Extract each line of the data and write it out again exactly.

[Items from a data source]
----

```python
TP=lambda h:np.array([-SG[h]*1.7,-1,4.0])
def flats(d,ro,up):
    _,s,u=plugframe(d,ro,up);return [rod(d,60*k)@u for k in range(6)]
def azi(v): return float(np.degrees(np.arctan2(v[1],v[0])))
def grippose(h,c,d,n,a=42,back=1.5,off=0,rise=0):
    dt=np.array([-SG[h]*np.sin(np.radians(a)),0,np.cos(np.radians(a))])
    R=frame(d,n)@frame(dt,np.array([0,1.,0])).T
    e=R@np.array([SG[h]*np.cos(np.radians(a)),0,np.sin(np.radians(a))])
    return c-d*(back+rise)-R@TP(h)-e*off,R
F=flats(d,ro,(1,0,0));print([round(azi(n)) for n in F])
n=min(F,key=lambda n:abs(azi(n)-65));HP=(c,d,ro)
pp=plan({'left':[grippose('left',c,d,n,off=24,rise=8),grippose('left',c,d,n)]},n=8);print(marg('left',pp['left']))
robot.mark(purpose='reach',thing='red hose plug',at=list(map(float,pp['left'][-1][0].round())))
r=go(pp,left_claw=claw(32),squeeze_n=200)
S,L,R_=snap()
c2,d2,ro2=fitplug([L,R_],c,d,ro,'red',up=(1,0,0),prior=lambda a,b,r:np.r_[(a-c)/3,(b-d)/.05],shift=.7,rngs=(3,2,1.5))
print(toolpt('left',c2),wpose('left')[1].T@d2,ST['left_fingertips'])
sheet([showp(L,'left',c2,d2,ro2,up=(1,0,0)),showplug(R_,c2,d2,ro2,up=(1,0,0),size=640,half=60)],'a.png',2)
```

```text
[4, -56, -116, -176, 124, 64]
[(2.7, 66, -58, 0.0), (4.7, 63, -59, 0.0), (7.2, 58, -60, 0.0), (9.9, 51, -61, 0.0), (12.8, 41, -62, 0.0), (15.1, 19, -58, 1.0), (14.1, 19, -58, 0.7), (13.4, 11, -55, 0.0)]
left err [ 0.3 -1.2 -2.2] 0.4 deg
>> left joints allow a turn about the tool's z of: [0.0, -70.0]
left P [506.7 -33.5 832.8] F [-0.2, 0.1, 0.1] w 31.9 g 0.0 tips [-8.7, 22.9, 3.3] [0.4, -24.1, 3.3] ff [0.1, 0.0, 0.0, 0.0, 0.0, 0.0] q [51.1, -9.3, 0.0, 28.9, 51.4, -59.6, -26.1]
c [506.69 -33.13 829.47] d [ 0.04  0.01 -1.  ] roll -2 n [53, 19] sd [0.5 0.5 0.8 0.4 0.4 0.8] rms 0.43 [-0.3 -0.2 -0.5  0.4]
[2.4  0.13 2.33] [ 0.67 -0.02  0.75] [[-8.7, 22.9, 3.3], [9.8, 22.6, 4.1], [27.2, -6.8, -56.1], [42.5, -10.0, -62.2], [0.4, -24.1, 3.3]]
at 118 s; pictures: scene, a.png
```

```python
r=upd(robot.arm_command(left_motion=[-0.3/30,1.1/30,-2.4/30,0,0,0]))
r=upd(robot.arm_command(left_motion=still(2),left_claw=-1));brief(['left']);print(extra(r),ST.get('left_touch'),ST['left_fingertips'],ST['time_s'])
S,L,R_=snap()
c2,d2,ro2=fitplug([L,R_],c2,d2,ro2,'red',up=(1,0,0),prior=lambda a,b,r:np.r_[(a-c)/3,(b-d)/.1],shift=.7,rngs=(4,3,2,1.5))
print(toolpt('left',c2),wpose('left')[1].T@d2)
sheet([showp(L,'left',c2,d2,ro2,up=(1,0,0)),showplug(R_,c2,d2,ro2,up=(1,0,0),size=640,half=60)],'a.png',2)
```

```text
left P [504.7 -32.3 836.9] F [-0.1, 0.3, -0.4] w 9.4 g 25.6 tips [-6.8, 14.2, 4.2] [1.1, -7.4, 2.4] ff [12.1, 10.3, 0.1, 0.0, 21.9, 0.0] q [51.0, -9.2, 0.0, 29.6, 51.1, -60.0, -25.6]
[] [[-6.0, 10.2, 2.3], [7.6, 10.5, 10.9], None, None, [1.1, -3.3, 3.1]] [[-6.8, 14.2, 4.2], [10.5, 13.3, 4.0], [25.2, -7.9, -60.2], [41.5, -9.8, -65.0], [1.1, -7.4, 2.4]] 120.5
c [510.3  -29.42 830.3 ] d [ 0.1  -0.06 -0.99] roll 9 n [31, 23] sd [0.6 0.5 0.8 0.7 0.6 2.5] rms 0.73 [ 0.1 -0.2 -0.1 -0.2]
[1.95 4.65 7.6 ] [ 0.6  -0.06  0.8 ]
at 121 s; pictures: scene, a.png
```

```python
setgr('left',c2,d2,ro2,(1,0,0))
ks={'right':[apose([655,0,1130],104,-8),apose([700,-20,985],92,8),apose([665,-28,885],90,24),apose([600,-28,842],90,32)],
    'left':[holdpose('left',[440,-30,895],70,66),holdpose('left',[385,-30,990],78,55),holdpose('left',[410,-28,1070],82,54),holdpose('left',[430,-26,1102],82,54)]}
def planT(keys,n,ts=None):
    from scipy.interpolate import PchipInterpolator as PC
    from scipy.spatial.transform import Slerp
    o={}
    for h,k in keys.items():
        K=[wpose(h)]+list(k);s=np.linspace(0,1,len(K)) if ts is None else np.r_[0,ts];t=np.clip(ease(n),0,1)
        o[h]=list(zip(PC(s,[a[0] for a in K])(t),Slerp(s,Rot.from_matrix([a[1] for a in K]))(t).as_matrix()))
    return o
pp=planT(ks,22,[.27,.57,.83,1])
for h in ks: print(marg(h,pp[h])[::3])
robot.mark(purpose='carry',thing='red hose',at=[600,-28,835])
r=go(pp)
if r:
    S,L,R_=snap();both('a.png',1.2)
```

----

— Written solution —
```python
TP=lambda h:np.array([-SG[h]*1.7,-1,4.0])
def flats(d,ro,up):
    _,s,u=plugframe(d,ro,up);return [rod(d,60*k)@u for k in range(6)]
def azi(v): return float(np.degrees(np.arctan2(v[1],v[0])))
def grippose(h,c,d,n,a=42,back=1.5,off=0,rise=0):
    dt=np.array([-SG[h]*np.sin(np.radians(a)),0,np.cos(np.radians(a))])
    R=frame(d,n)@frame(dt,np.array([0,1.,0])).T
    e=R@np.array([SG[h]*np.cos(np.radians(a)),0,np.sin(np.radians(a))])
    return c-d*(back+rise)-R@TP(h)-e*off,R
F=flats(d,ro,(1,0,0));print([round(azi(n)) for n in F])
n=min(F,key=lambda n:abs(azi(n)-65));HP=(c,d,ro)
pp=plan({'left':[grippose('left',c,d,n,off=24,rise=8),grippose('left',c,d,n)]},n=8);print(marg('left',pp['left']))
robot.mark(purpose='reach',thing='red hose plug',at=list(map(float,pp['left'][-1][0].round())))
r=go(pp,left_claw=claw(32),squeeze_n=200)
S,L,R_=snap()
c2,d2,ro2=fitplug([L,R_],c,d,ro,'red',up=(1,0,0),prior=lambda a,b,r:np.r_[(a-c)/3,(b-d)/.05],shift=.7,rngs=(3,2,1.5))
print(toolpt('left',c2),wpose('left')[1].T@d2,ST['left_fingertips'])
sheet([showp(L,'left',c2,d2,ro2,up=(1,0,0)),showplug(R_,c2,d2,ro2,up=(1,0,0),size=640,half=60)],'a.png',2)
```

```text
[4, -56, -116, -176, 124, 64]
[(2.7, 66, -58, 0.0), (4.7, 63, -59, 0.0), (7.2, 58, -60, 0.0), (9.9, 51, -61, 0.0), (12.8, 41, -62, 0.0), (15.1, 19, -58, 1.0), (14.1, 19, -58, 0.7), (13.4, 11, -55, 0.0)]
left err [ 0.3 -1.2 -2.2] 0.4 deg
>> left joints allow a turn about the tool's z of: [0.0, -70.0]
left P [506.7 -33.5 832.8] F [-0.2, 0.1, 0.1] w 31.9 g 0.0 tips [-8.7, 22.9, 3.3] [0.4, -24.1, 3.3] ff [0.1, 0.0, 0.0, 0.0, 0.0, 0.0] q [51.1, -9.3, 0.0, 28.9, 51.4, -59.6, -26.1]
c [506.69 -33.13 829.47] d [ 0.04  0.01 -1.  ] roll -2 n [53, 19] sd [0.5 0.5 0.8 0.4 0.4 0.8] rms 0.43 [-0.3 -0.2 -0.5  0.4]
[2.4  0.13 2.33] [ 0.67 -0.02  0.75] [[-8.7, 22.9, 3.3], [9.8, 22.6, 4.1], [27.2, -6.8, -56.1], [42.5, -10.0, -62.2], [0.4, -24.1, 3.3]]
at 118 s; pictures: scene, a.png
```

```python
r=upd(robot.arm_command(left_motion=[-0.3/30,1.1/30,-2.4/30,0,0,0]))
r=upd(robot.arm_command(left_motion=still(2),left_claw=-1));brief(['left']);print(extra(r),ST.get('left_touch'),ST['left_fingertips'],ST['time_s'])
S,L,R_=snap()
c2,d2,ro2=fitplug([L,R_],c2,d2,ro2,'red',up=(1,0,0),prior=lambda a,b,r:np.r_[(a-c)/3,(b-d)/.1],shift=.7,rngs=(4,3,2,1.5))
print(toolpt('left',c2),wpose('left')[1].T@d2)
sheet([showp(L,'left',c2,d2,ro2,up=(1,0,0)),showplug(R_,c2,d2,ro2,up=(1,0,0),size=640,half=60)],'a.png',2)
```

```text
left P [504.7 -32.3 836.9] F [-0.1, 0.3, -0.4] w 9.4 g 25.6 tips [-6.8, 14.2, 4.2] [1.1, -7.4, 2.4] ff [12.1, 10.3, 0.1, 0.0, 21.9, 0.0] q [51.0, -9.2, 0.0, 29.6, 51.1, -60.0, -25.6]
[] [[-6.0, 10.2, 2.3], [7.6, 10.5, 10.9], None, None, [1.1, -3.3, 3.1]] [[-6.8, 14.2, 4.2], [10.5, 13.3, 4.0], [25.2, -7.9, -60.2], [41.5, -9.8, -65.0], [1.1, -7.4, 2.4]] 120.5
c [510.3  -29.42 830.3 ] d [ 0.1  -0.06 -0.99] roll 9 n [31, 23] sd [0.6 0.5 0.8 0.7 0.6 2.5] rms 0.73 [ 0.1 -0.2 -0.1 -0.2]
[1.95 4.65 7.6 ] [ 0.6  -0.06  0.8 ]
at 121 s; pictures: scene, a.png
```

```python
setgr('left',c2,d2,ro2,(1,0,0))
ks={'right':[apose([655,0,1130],104,-8),apose([700,-20,985],92,8),apose([665,-28,885],90,24),apose([600,-28,842],90,32)],
    'left':[holdpose('left',[440,-30,895],70,66),holdpose('left',[385,-30,990],78,55),holdpose('left',[410,-28,1070],82,54),holdpose('left',[430,-26,1102],82,54)]}
def planT(keys,n,ts=None):
    from scipy.interpolate import PchipInterpolator as PC
    from scipy.spatial.transform import Slerp
    o={}
    for h,k in keys.items():
        K=[wpose(h)]+list(k);s=np.linspace(0,1,len(K)) if ts is None else np.r_[0,ts];t=np.clip(ease(n),0,1)
        o[h]=list(zip(PC(s,[a[0] for a in K])(t),Slerp(s,Rot.from_matrix([a[1] for a in K]))(t).as_matrix()))
    return o
pp=planT(ks,22,[.27,.57,.83,1])
for h in ks: print(marg(h,pp[h])[::3])
robot.mark(purpose='carry',thing='red hose',at=[600,-28,835])
r=go(pp)
if r:
    S,L,R_=snap();both('a.png',1.2)
```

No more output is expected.